华莱士那双擅长分辨玉米种子的敏锐眼睛,在这场由国家机器精心导演的骗局面前,被彻底蒙蔽了。
他那近乎天真的善良,成为了苏联人用来粉饰暴行的最好工具。
……
1945年11月。
华莱士把手按在相册上,闭上了眼睛。
他拒绝相信那个在西伯利亚与他共同探讨农作物改良的民族,会是凯南笔下那个意图毁灭西方文明的邪恶帝国。
“我们不能用敌意来回应恐惧。”华莱士在心里对自己说。
他睁开眼,拿起那支黑色的钢笔,在凯南的“长电报”上画了一个大大的红叉,并在旁边批注:“此种对抗性思维无助于战后和平,暂缓在内阁层面讨论。”
这就是华莱士作为总统,在外交舞台上展现出的另一面。
一个彻头彻尾的梦游者。
如果说他在处理国内经济和农业问题上是个天才,那么在面对那种深谙权力本质、冷血无情的独裁者时,他就像是一个手无寸铁、只带着一本圣经走进角斗场的传教士。
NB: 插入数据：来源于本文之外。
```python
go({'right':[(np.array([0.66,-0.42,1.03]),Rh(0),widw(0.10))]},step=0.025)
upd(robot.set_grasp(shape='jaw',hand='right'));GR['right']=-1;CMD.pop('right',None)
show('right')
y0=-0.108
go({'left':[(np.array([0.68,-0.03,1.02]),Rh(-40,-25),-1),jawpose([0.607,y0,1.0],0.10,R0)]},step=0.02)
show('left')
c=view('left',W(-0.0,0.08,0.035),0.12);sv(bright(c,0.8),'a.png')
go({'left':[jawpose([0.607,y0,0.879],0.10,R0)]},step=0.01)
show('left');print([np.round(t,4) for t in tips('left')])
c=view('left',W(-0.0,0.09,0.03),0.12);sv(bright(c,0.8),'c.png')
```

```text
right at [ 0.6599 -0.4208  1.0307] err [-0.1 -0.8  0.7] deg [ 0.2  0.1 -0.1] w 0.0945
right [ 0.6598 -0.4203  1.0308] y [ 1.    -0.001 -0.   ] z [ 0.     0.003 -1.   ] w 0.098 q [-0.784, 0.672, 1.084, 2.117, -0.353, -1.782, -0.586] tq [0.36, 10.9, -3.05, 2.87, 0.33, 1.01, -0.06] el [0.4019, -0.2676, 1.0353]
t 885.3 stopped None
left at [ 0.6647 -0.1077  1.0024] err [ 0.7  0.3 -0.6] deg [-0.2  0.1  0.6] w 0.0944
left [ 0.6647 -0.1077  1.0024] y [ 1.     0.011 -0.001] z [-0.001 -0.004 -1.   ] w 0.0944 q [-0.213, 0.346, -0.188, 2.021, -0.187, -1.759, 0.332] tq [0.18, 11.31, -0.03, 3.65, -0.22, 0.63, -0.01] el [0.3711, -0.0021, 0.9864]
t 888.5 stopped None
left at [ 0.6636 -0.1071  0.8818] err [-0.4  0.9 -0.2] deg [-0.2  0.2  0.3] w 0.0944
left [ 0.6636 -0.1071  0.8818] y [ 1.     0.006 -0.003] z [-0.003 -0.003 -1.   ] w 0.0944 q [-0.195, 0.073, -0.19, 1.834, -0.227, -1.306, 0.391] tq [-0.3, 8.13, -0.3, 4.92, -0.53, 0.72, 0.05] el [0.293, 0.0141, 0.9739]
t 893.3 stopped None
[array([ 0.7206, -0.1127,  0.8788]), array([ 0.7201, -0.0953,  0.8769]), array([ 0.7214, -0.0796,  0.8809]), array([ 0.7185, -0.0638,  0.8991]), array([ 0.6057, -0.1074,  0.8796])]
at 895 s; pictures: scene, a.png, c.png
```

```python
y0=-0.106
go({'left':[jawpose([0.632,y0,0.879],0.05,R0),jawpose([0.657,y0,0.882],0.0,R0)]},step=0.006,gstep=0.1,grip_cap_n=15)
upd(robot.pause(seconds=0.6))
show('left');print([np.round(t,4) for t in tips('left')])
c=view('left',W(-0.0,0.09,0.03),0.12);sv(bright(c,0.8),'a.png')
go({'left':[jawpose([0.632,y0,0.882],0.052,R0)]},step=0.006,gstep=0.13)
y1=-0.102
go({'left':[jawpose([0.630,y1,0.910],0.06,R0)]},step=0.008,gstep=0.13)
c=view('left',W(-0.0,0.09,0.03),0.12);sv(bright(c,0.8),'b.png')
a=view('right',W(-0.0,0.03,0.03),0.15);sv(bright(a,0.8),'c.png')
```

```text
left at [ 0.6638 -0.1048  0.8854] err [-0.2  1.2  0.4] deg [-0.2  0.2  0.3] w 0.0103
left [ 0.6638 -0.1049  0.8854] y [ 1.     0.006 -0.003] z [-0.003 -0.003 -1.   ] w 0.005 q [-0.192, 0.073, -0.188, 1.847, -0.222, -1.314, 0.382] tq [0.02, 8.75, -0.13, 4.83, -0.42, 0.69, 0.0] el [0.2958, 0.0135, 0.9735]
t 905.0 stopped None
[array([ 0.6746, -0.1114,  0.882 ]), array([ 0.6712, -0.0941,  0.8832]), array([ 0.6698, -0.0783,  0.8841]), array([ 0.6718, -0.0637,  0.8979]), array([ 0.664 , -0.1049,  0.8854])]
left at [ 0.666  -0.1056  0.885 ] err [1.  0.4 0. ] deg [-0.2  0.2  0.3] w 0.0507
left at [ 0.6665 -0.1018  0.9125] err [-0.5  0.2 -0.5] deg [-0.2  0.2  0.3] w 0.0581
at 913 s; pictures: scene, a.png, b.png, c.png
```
华莱士试图用自己那套“平民世纪”的道德准则,去框定一个充满了背叛、交易和地缘政治撕咬的战后世界。
他主动延缓了与苏联的对抗。
在波兰、罗马尼亚等东欧国家的战后安排上,华莱士选择了妥协。
当驻东欧的美国外交官发来一份份紧急报告,指出苏联正在用清洗和暗杀手段扶植当地的共产党政权时,华莱士的回应却是:“我们必须理解苏联对其西部边境安全的合理关切。”
他甚至在一次公开的新闻发布会上表示:“美国在拉丁美洲拥有门罗主义,苏联在东欧拥有一条安全缓冲区,这在历史和地缘上是可以理解的。”
这句话,在当时看起来,似乎是一种极其宽容和大度的大国姿态。
在1945年底到1946年初的那段短暂的时光里,世界看起来确实更加和平了。
报纸的头条上没有出现“铁幕”这种令人毛骨悚然的词汇。
美国人民沉浸在战争结束的喜悦中,享受着没有立刻卷入新一轮对抗的安宁。
各大城市的广场上,人们还在庆祝“美苏友谊万岁”。
但在这表面的和平之下,冰冷的暗流正在疯狂地涌动。
1946年3月。
温斯顿·丘吉尔受邀访问美国,计划在密苏里州的富尔顿发表演讲。
在真实的历史中,杜鲁门总统亲自陪同丘吉尔前往富尔顿,并在台下聆听了那篇著名的“铁幕演说”。